El pueblito costero que lucha por no perder su identidad: fue premiado por la ONU y mantener su esencia es un desafío

Sus casas blancas con madera a la vista, los techos amplios que dan sombra y el verde de los pinos que bajan hasta el río Azmak crean una escena que parece suspendida en el tiempo, aunque por poco, desaparece.

Akyaka, Turquía.
Akyaka, Turquía. Foto: Instagram @joanie_robichaud

El mundo guarda lugares poco conocidos, pero con historias sorprendentes. En el suroeste de Turquía, Akyaka aparece como un pequeño milagro: un rincón del Mediterráneo que logró conservar la calma y el carácter cuando muchos otros pueblos costeros quedaron tapados por el avance del cemento.

Sus casas blancas con madera a la vista, los techos amplios que dan sombra y el verde de los pinos que bajan hasta el río Azmak crean una escena que parece suspendida en el tiempo, aunque por poco, desaparece.

Lo que pocos saben es que este equilibrio tuvo un defensor clave: Nail Çakırhan, poeta, autodidacta y el responsable de que Akyaka no terminara siendo otro destino turístico arrasado por la construcción sin control.

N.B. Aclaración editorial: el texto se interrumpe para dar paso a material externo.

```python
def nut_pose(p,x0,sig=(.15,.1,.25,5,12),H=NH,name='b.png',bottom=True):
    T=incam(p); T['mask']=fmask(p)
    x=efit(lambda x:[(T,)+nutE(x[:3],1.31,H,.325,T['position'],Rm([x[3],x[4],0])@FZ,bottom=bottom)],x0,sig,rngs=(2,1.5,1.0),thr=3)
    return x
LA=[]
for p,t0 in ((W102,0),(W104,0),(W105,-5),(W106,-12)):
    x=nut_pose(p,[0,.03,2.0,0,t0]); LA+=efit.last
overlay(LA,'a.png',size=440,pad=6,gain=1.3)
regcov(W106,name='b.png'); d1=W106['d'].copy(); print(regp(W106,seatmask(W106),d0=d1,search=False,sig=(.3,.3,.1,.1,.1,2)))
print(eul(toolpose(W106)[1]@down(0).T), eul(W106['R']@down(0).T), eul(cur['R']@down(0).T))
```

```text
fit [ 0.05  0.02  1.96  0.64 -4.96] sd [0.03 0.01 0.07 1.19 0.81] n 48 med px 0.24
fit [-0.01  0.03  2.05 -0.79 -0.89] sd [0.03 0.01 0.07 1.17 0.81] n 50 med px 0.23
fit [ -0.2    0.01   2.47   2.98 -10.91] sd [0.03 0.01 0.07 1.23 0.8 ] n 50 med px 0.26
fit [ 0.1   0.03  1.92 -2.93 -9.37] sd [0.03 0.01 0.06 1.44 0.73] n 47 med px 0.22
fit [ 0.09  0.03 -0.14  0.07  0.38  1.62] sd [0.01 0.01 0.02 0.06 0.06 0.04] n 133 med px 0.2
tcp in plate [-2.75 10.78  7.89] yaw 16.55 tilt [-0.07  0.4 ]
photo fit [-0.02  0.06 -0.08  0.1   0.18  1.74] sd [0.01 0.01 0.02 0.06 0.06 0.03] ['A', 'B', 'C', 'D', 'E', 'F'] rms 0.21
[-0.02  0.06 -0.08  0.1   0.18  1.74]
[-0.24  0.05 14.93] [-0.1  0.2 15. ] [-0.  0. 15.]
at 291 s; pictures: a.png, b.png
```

Akyaka, Turquía. Foto: Instagram @joanie_robichaud

El giro que cambió todo

En los años 70, Akyaka no era más que un pequeño poblado pesquero rodeado de pantanos, mosquitos y silencio. El turismo ya empezaba a explotar en otras regiones de Anatolia, y parecía cuestión de tiempo para que el mismo destino llegara hasta ahí.

Pero en 1971, Çakırhan y su esposa, la arqueóloga Halet Çambel, llegaron al pueblo buscando tranquilidad. Y en lugar de retirarse, él entendió que había algo que proteger.

Akyaka, Turquía. Foto: Instagram @aayse__sena

Sin estudios formales en arquitectura, tomó como guía las construcciones tradicionales otomanas y levantó su casa en lo alto de un acantilado, mirando al mar.

Lo que parecía un proyecto personal se convirtió en una declaración de principios: paredes encaladas, aleros profundos para soportar el calor, ventilación cruzada y estructuras de madera que acompañaban los movimientos de la tierra en una zona sísmica. Un diseño simple, bello y funcional, totalmente conectado con el entorno.

Akyaka, Turquía. Foto: Instagram @guvenlegeziyorum

La casa llamó la atención a nivel internacional. En 1983, fue reconocida con el Premio Aga Khan de Arquitectura, algo impresionante para alguien que jamás pasó por una escuela de arquitectura. Y ese fue solo el comienzo.

Cuando un sueño contagia a todo un pueblo

Lo que él creó para sí mismo pronto se volvió una referencia. Gente influyente de la región empezó a pedirle casas con ese mismo estilo, y eso reactivó oficios tradicionales que estaban desapareciendo, como la carpintería. Los jóvenes aprendieron técnicas antiguas, los artesanos volvieron a tener trabajo y se generó una especie de movimiento cultural y estético inesperado.

Akyaka, Turquía. Foto: Instagram @photographerturkey1

Para los años 90, las normas urbanísticas empezaron a incorporar como estándar las ideas de Çakırhan. Lo que él había imaginado como un refugio terminó definiendo la identidad arquitectónica del pueblo. Gracias a eso, Akyaka logró esquivar el boom de hormigón que arrasó con muchísimos balnearios de Turquía.

Hoy, Akyaka es Cittaslow, parte de la red de ciudades que promueven un estilo de vida pausado y respetuoso de la identidad local. Visitantes frecuentes destacan la mezcla perfecta de naturaleza, historia y tranquilidad: montañas, río, mar, campos de sésamo, eucaliptos y una comunidad que todavía conserva un aire intelectual.

Akyaka, Turquía. Foto: Instagram @guvenlegeziyorum

¿Se puede conservar la magia?

El gran desafío de Akyaka es seguir siendo Akyaka. En los últimos años, sobre todo después de la pandemia, mucha gente llegó en busca de tranquilidad, y el pueblo fue incluido en la lista de los Mejores Pueblos Turísticos de la ONU.

Akyaka, Turquía. Foto: Instagram @aayse__sena

Eso trajo desarrollos, movimiento y un ritmo más acelerado en verano. Las reglas urbanísticas frenan la aparición de torres y bloques de hormigón, pero el incremento del turismo pone a prueba la esencia del lugar.

Aun así, Akyaka resiste. Entre las casas blancas y el verde que baja de las montañas, el pueblo sigue encontrando la manera de ser fiel a sí mismo. Y aunque el equilibrio sea frágil, quienes lo habitan saben que vale la pena cuidarlo.